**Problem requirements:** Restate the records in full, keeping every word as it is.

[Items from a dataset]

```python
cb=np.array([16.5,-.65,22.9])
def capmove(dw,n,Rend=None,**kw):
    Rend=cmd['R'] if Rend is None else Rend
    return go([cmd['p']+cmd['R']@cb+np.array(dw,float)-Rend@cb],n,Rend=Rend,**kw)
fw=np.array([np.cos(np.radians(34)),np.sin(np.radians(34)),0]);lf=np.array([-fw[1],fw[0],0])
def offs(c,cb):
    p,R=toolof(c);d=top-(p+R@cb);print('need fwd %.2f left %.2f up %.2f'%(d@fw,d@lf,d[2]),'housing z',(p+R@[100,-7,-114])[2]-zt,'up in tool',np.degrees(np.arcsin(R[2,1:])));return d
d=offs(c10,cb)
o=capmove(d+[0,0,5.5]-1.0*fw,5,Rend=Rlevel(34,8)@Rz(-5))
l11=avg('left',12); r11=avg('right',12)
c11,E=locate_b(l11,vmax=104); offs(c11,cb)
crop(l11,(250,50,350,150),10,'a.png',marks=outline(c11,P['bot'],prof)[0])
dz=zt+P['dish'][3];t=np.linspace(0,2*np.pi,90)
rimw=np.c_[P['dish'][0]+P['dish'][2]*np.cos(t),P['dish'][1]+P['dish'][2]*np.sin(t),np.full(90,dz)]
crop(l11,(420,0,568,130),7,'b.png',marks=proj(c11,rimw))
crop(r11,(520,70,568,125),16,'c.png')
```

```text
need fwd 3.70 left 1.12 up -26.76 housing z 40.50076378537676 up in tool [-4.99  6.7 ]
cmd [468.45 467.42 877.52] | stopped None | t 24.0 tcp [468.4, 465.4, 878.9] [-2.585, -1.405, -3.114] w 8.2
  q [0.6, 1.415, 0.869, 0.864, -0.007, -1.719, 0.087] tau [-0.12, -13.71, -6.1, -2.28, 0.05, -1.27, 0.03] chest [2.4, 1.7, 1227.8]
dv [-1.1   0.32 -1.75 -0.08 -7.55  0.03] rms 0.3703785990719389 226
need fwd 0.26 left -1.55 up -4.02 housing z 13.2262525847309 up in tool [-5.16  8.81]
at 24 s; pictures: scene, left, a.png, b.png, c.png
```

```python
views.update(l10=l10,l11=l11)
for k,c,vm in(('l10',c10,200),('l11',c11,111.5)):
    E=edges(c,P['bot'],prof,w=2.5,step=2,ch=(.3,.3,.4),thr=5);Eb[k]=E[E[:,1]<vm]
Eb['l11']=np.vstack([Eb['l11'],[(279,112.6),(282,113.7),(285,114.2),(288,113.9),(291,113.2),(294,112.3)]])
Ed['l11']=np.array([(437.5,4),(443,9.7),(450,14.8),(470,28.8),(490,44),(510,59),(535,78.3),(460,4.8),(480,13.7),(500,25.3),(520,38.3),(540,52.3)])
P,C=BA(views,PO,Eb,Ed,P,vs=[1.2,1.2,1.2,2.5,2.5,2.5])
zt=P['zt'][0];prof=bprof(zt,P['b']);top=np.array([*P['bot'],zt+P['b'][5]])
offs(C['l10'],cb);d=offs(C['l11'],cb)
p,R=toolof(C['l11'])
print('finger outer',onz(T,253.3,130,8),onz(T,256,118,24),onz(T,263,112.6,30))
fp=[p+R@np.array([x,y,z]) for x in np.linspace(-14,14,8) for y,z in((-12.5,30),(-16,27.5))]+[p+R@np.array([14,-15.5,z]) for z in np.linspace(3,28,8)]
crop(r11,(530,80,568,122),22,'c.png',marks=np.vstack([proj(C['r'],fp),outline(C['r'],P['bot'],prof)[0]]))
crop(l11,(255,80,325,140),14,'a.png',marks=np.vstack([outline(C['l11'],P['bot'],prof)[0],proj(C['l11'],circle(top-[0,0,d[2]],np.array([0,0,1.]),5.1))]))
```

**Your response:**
```python
cb=np.array([16.5,-.65,22.9])
def capmove(dw,n,Rend=None,**kw):
    Rend=cmd['R'] if Rend is None else Rend
    return go([cmd['p']+cmd['R']@cb+np.array(dw,float)-Rend@cb],n,Rend=Rend,**kw)
fw=np.array([np.cos(np.radians(34)),np.sin(np.radians(34)),0]);lf=np.array([-fw[1],fw[0],0])
def offs(c,cb):
    p,R=toolof(c);d=top-(p+R@cb);print('need fwd %.2f left %.2f up %.2f'%(d@fw,d@lf,d[2]),'housing z',(p+R@[100,-7,-114])[2]-zt,'up in tool',np.degrees(np.arcsin(R[2,1:])));return d
d=offs(c10,cb)
o=capmove(d+[0,0,5.5]-1.0*fw,5,Rend=Rlevel(34,8)@Rz(-5))
l11=avg('left',12); r11=avg('right',12)
c11,E=locate_b(l11,vmax=104); offs(c11,cb)
crop(l11,(250,50,350,150),10,'a.png',marks=outline(c11,P['bot'],prof)[0])
dz=zt+P['dish'][3];t=np.linspace(0,2*np.pi,90)
rimw=np.c_[P['dish'][0]+P['dish'][2]*np.cos(t),P['dish'][1]+P['dish'][2]*np.sin(t),np.full(90,dz)]
crop(l11,(420,0,568,130),7,'b.png',marks=proj(c11,rimw))
crop(r11,(520,70,568,125),16,'c.png')
```

```text
need fwd 3.70 left 1.12 up -26.76 housing z 40.50076378537676 up in tool [-4.99  6.7 ]
cmd [468.45 467.42 877.52] | stopped None | t 24.0 tcp [468.4, 465.4, 878.9] [-2.585, -1.405, -3.114] w 8.2
  q [0.6, 1.415, 0.869, 0.864, -0.007, -1.719, 0.087] tau [-0.12, -13.71, -6.1, -2.28, 0.05, -1.27, 0.03] chest [2.4, 1.7, 1227.8]
dv [-1.1   0.32 -1.75 -0.08 -7.55  0.03] rms 0.3703785990719389 226
need fwd 0.26 left -1.55 up -4.02 housing z 13.2262525847309 up in tool [-5.16  8.81]
at 24 s; pictures: scene, left, a.png, b.png, c.png
```

```python
views.update(l10=l10,l11=l11)
for k,c,vm in(('l10',c10,200),('l11',c11,111.5)):
    E=edges(c,P['bot'],prof,w=2.5,step=2,ch=(.3,.3,.4),thr=5);Eb[k]=E[E[:,1]<vm]
Eb['l11']=np.vstack([Eb['l11'],[(279,112.6),(282,113.7),(285,114.2),(288,113.9),(291,113.2),(294,112.3)]])
Ed['l11']=np.array([(437.5,4),(443,9.7),(450,14.8),(470,28.8),(490,44),(510,59),(535,78.3),(460,4.8),(480,13.7),(500,25.3),(520,38.3),(540,52.3)])
P,C=BA(views,PO,Eb,Ed,P,vs=[1.2,1.2,1.2,2.5,2.5,2.5])
zt=P['zt'][0];prof=bprof(zt,P['b']);top=np.array([*P['bot'],zt+P['b'][5]])
offs(C['l10'],cb);d=offs(C['l11'],cb)
p,R=toolof(C['l11'])
print('finger outer',onz(T,253.3,130,8),onz(T,256,118,24),onz(T,263,112.6,30))
fp=[p+R@np.array([x,y,z]) for x in np.linspace(-14,14,8) for y,z in((-12.5,30),(-16,27.5))]+[p+R@np.array([14,-15.5,z]) for z in np.linspace(3,28,8)]
crop(r11,(530,80,568,122),22,'c.png',marks=np.vstack([proj(C['r'],fp),outline(C['r'],P['bot'],prof)[0]]))
crop(l11,(255,80,325,140),14,'a.png',marks=np.vstack([outline(C['l11'],P['bot'],prof)[0],proj(C['l11'],circle(top-[0,0,d[2]],np.array([0,0,1.]),5.1))]))
```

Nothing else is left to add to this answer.